On Sunday they close off the beachfront road and it's full of joggers, power-walkers, bicyclers and skaters - you get the idea. It's wonderful to see the streets full of people instead of cars. I walked along enjoying the ocean breeze. It was considerably cooler today and there were heavy waves that kept everyone but the surfers out of the water. I walked a ways along the beach before heading back to the craft fare.

This turned out to be a great place to look for souvenirs. The goods ran from awful to excellent - I was interested in both. I picked up a few more things and then settled into some serious people watching. All along I had been surprised how few tourists, especially Americans, I had seen in Rio. I made up for it today.

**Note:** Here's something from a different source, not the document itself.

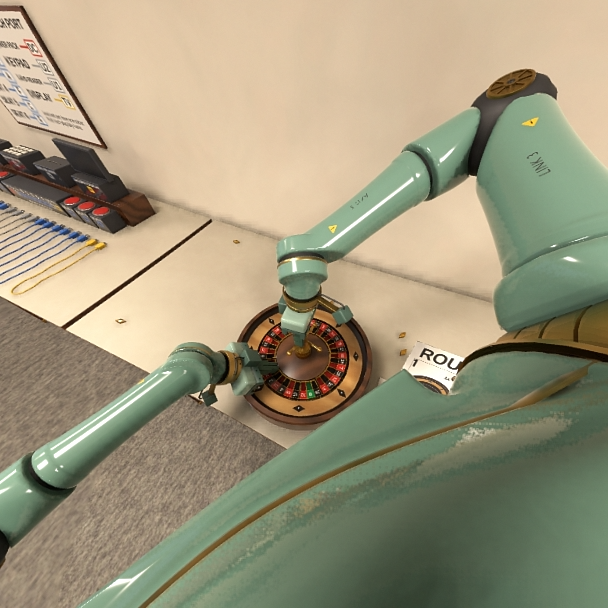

The rest of the afternoon I took it easy. At about 5:00 I took the Executive bus back to the airport. Only two things stick in my mind about the airport: first, there is whopper US$36 exit tax. What a way to make money: You want to go home? Give us some money.

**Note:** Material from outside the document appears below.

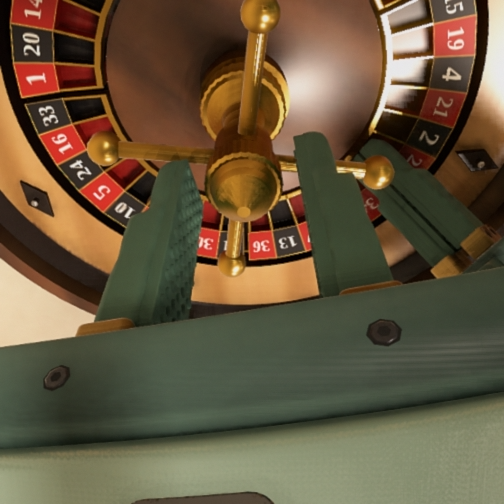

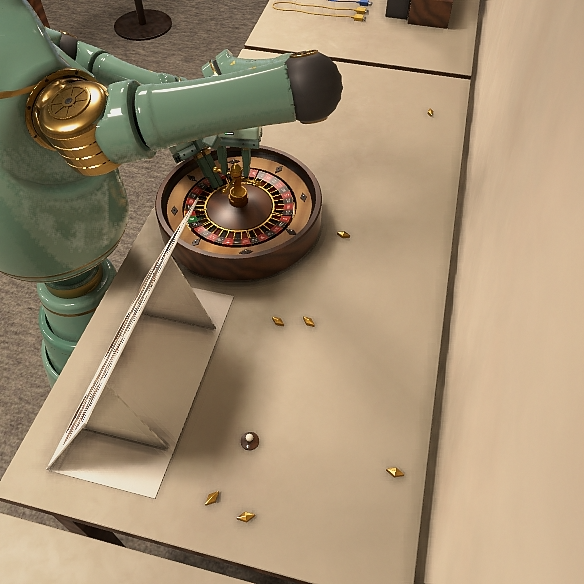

Second, there was no place in the international departure lounge to change money - and the duty-free shops won't take your Brazilian money either. They only want US dollars. I couldn't believe this and sarcastically ask the clerk, Am I still in Brazil? Anyway, I warn you to make sure you get rid of you Rials before you enter the departure lounge otherwise you will be taking them home as souvenirs like I did.

Monday, September 13, Heading home

I had to change planes in Atlanta in the morning. At the check-in counter they took my ticket and told me they would call me in a few minutes. I had a sinking feeling that this meant trouble. Well, they didn't call me in a few minutes. Instead they made an announcement that they were over booked and asked for volunteers to take a later flight - they needed 30! They started by offering a US$400 voucher and, when that didn't work, they upped it to US$600. If I hadn't been so tired I might have been tempted.

As boarding time neared it became clear I wasn't going to make it: they were giving boarding passes to first class, full fare and frequent flyers and to not cheap fare folks like me. I sat there watching people boarding, getting madder and madder. I figured there wasn't much I could do about it, but I was going to bitch - at least I would have that satisfaction.

After the plane was loaded they made another announced saying they were sorry and offer compensation of either US$400 cash or a US$1000 voucher. I was still pretty unhappy, but as I stood in line waiting for my compensation, I was already starting to think of where I could go on US$1000. By the time they gave me my voucher and replacement ticket I actually thanked them. Can you believe it? They bump me and I thank them! Anyway, I spent my unexpected three-hour delay looking at the Delta schedule and planning my next trip.

As much as I love to travel, I love coming home more. When I got back to Detroit a good friend was waiting for me, an unusual treat as I almost always take the airport bus. It had been a great trip and I was also very happy to be home. What could be better?